PMC · DOI: 10.3390/jfmk11010065 · Journal of Functional Morphology and Kinesiology · 2026-01-31

## TL;DR

This review compares bioelectrical impedance analysis to a four-compartment model for body composition and finds BIA devices are not clinically equivalent.

## Contribution

The study systematically evaluates BIA's validity against the 4C model and highlights the need for standardization and alternative methods.

## Key findings

- BIA devices showed wide limits of agreement with the 4C model for body fat and fat-free mass.
- Mean bias for body fat ranged from -3.5% to +4.4%, and for fat-free mass from -3.9 kg to +1.8 kg.
- Variations in BIA device design and 4C methodology contributed to discrepancies in results.

## Abstract

Background: The four-compartment (4C) model is a criterion method for evaluating body composition tools like bioelectrical impedance analysis (BIA). This systematic review assessed the clinical equivalence of BIA devices compared to the 4C model and explored limitations in using the 4C model as a criterion method. Methods: Twelve cross-sectional and baseline longitudinal studies involving healthy, weight-stable, non-athlete, non-pregnant adults were included. The primary outcome was a Bland–Altman analysis, with bias, limits of agreement, and proportional bias extracted from each paper. The study quality was evaluated using the AXIS tool. Due to the high variability across studies, a meta-analysis was not performed. Results: BIA devices generally performed poorly against the 4C model estimates of percentage body fat and fat-free mass. Across the 12 studies, mean bias for percentage body fat between BIA and the 4C model ranged from −3.5% to +4.4%, with limits of agreement typically spanning 15 to 20 percentage points.
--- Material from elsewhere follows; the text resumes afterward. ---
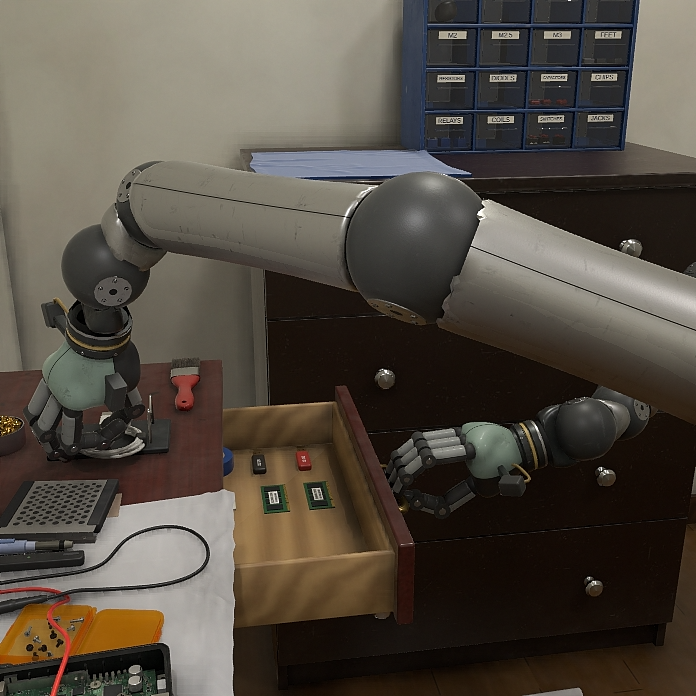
For fat-free mass, mean bias ranged from −3.9 kg to +1.8 kg, with limits of agreement often exceeding ±6 kg. These wide limits indicate non-equivalence at the individual level despite small mean differences. Differences in both BIA device design and variations in 4C methodology across studies may have contributed to these discrepancies. Conclusions: BIA estimates of percentage body fat and fat-free mass were overall not equivalent to the 4C model. Alternative criterion methods, such as MRI, and use of raw BIA data are recommended. Standardization of BIA devices is also needed for improved clinical and research use.

## Full-text entities

- **Diseases:** injury to (MESH:D014947)
- **Chemicals:** Mo (MESH:D008982), alcohol (MESH:D000438), water (MESH:D014867), deuterium (MESH:D003903), SFB7 (-)
- **Species:** Homo sapiens (human, species) [taxon 9606]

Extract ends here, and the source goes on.